Nous avons dit que l’alkali se combinoit avec le régule pendant la calcination ; mais il ne faut pas s’imaginer, comme Hoffman, que c’est cette union qui empêche que le régule ne se dissipe presque tout en fleurs par le feu, comme il arrive quand il est seul : cette fixité vient de la perte du phlogistique, qui le volatilisoit auparavant.

Dans ce procédé, la détonation est moins vive que dans le précédent, & il y a même telles proportions de nitre qui n’en donnent point-du-tout, soit parce qu’il n’y a point de soufre, soit parce que les molécules de l’antimoine étant par-là moins divisées, il se dégage une moindre quantité de phlogistique dans un seul & même instant, sans compter que le soufre peut favoriser ce dégagement ; ce qui est confirmé par la lenteur de cette calcination. Il y a d’autant moins d’alkali fixe, & il est d’autant moins caustique, qu’on y employe davantage de nitre, & qu’on calcine moins long-tems. Ainsi donc il faut bien peser toutes ces circonstances avant que d’avancer s’il se fait plus de nitre fixe dans cette préparation, que dans celle de l’antimoine diaphorétique. Lémery ayant fait détonner seize onces de régule avec quarante-huit de nitre, on a retiré vingt-quatre onces & demie de céruse bien lavée & bien séchée, & il lui est resté vingt-cinq onces de sel.

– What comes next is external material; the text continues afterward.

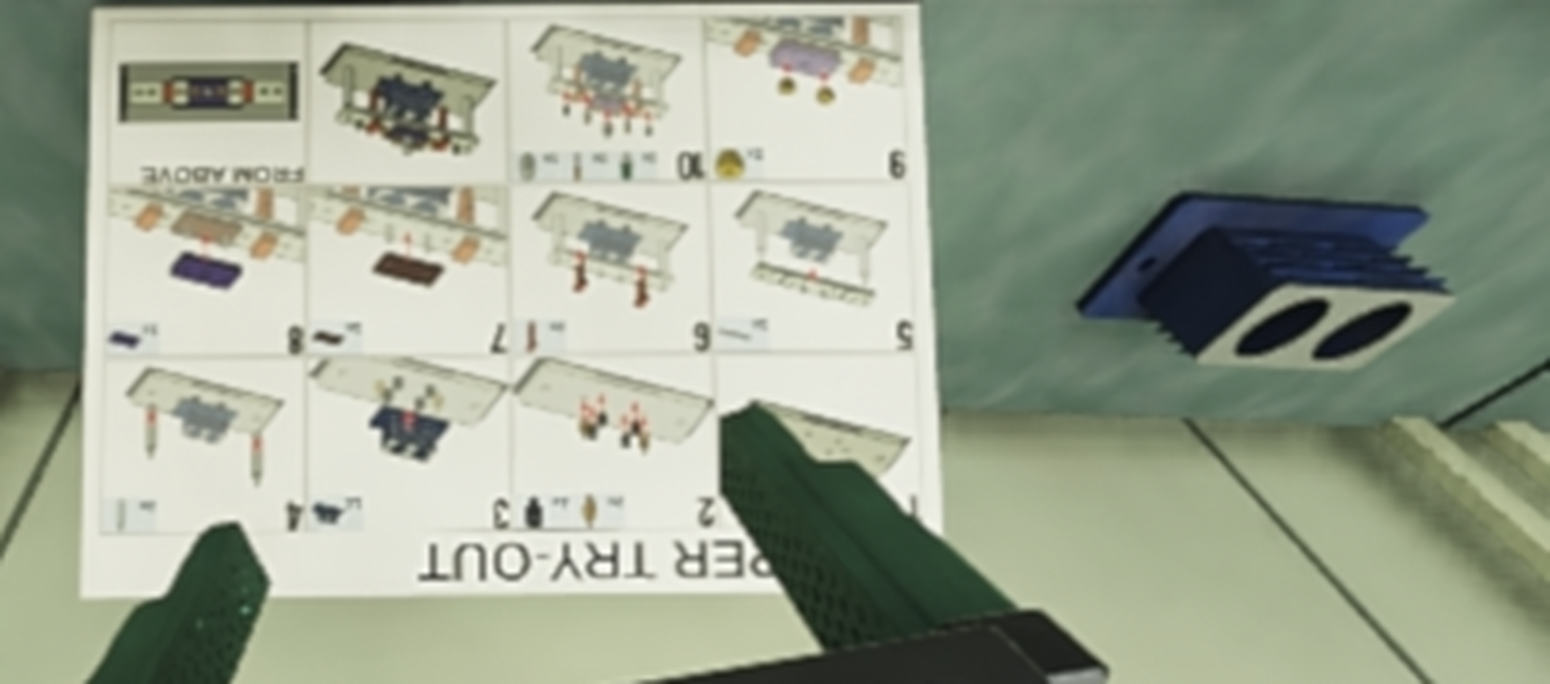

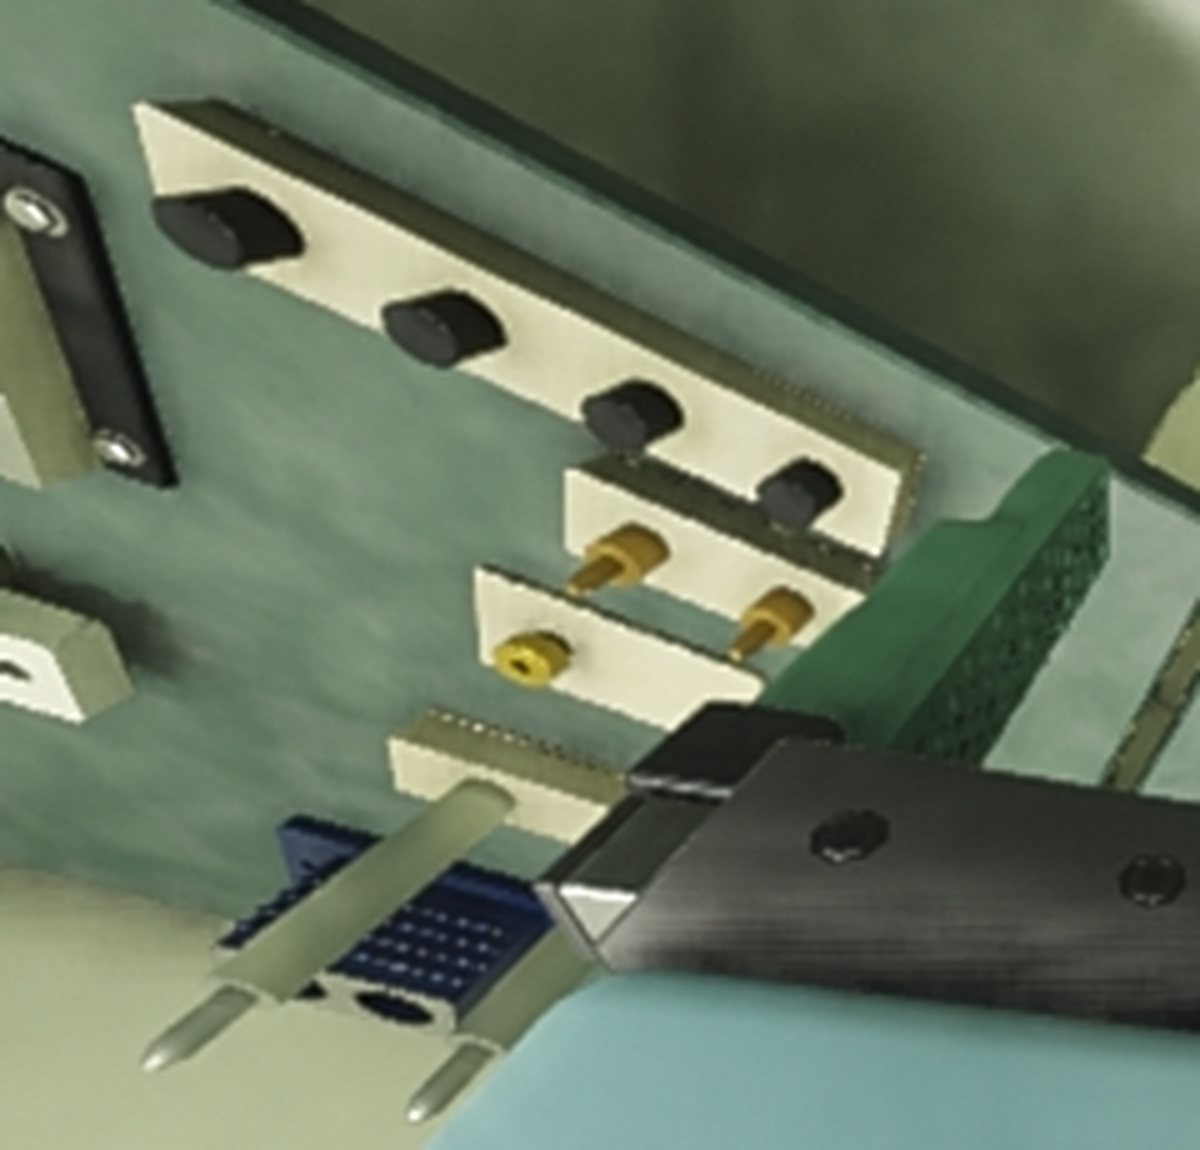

Libavius donne la préparation suivante de la céruse d’antimoine. Calcinez le régule avec le nitre dans un vaisseau de verre, que vous échaufferez par degré ; lavez-en le sel, & répétez cette opération encore deux fois, pour fixer & blanchir l’antimoine. Exposez-le ensuite à un feu de reverbere pendant trois jours. Si les anciens qui la pratiquoient prenoient beaucoup de peine, au moins étoient-ils très assûrés d’avoir réduit le régule en une terre insipide & inerte.